Network Security

Updated Reference: 20 September 2014

Youtube have a short video of a hacked Cannon Printer which illustrates the vulnerability of improperly secured equipment. Click here to watch.

A wireless Canon Pixma printer has been hacked to run classic video game Doom.
The hack was carried out by security researcher Michael Jordon, and it took four months to get the game running on the hardware.
He said he had undertaken the project to demonstrate the security problems surrounding devices that would form the “internet of things”.
Canon said it planned to fix the loopholes on future printers to make them harder to subvert.
More at BBC News

We find that the security of the modern device has been improved vastly with manufacturer such as Sharp and Toshiba having changed their architecture recently and Xerox combining their resources with MacAfee Security. However it is the user of the device that has ultimate responsibility for the security on their network and we see that over time focus on the device can become diluted as the user attached just one mobile device, changes the network to add just one new machine or allows an engineer to update firmware without know what changes this will make.

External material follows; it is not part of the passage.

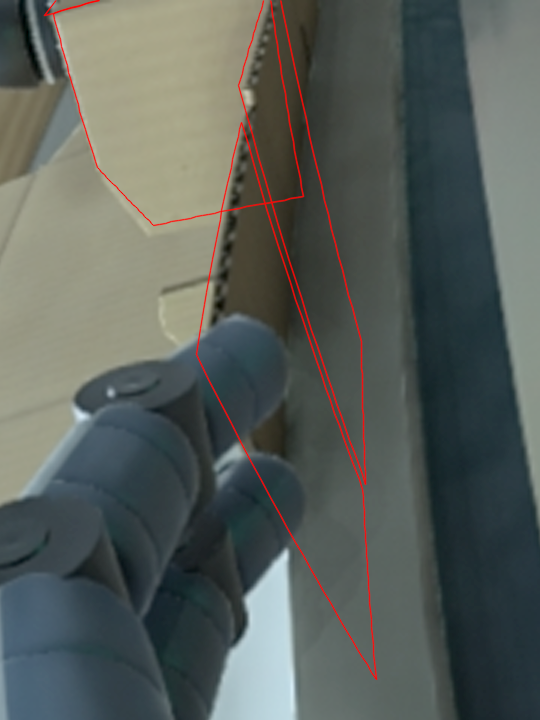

MFD’s can present a security risk since they have similar components and features to computers. If you are in any doubt about the security of your network and or the placement of a machine upon your network please raise this with us before installation. Though the risk of protected information (PI) exposure is considered low due to network attacks (SNMP attacks, and buffer overflows, etc.) other capabilities present a higher risk (HTTP in clear text, File Transfer Protocol (FTP), FAX/Scan to Email stored PI, E-Mail address books, fax numbers, copy and scan logs, etc). Most if not all devices have an internal web page used for configuration and setup of these devices. Unprotected access to these pages can allow modification of network information in addition to manipulation of internal address book information controlling scan destinations and inbound routing of fax data.

These devices if configured properly can prevent the loss/exposure of information from the above vulnerabilities.

In addition to the machine itself you should consider the devices that are attaching to the MFD and therefore your network. There is a growing trend, some would say need, for users to print from mobile devices. In most environments this means that the mobile device is exposed to the network and through the MFD to other services. You may wish to consider other secure server based methods of mobile print if you consider mobile devices on your network is less desirable.

As a preventative step it is recommended that you follow the recommendations below.


All MFDs should be registered with their respective IT departments. At a minimum, the following information is useful and should be maintained to provide accurate identification:

  • Primary point of contact(s), and the physical location
  • Vendor supporting the MFD, Administrator name
  • Hardware make, model, and manufacturer
  • Main functions and any associated applications
  • All associated IP Addresses and IP names
  • All associated wired and wireless MAC addresses

Periodic Assessment

Periodic assessments of the MFD and related components will be performed to ensure the MFD meets the guidelines within this best practice. Also some MFDs suffer from a mismatch between the service state articulated in the management console and the true state of the service. Given this, it is recommended that the MFD undergo a port scan to ensure only expected network services are available.

Network Protocols

Set a Static IP Addresses
Giving MFDs static IP addresses or DHCP reservations makes it easier to monitor them and apply access lists on hardware-based firewalls. It is recommended that a static IP address be assigned to the MFD.

Set Static DNS Server Addresses
It is recommended that DNS server IP addresses be statically configured in the MFD.

Disable Bootstrap Protocols
Bootstrap Protocols, including BOOTP, PXE, and DHCP are network protocols used by a network client to obtain its network configuration (IP, subnet, DNS servers, gateway, etc) automatically. It is recommended that bootstrap protocols be disabled.

Disable Unused Protocols
Many MFDs can participate in networks that operate over a variety of protocols, including IP, IPX/SPX, and AppleTalk. As a defense in depth measure, it is recommended that all unused network-layer protocols supported by the MFD be disabled.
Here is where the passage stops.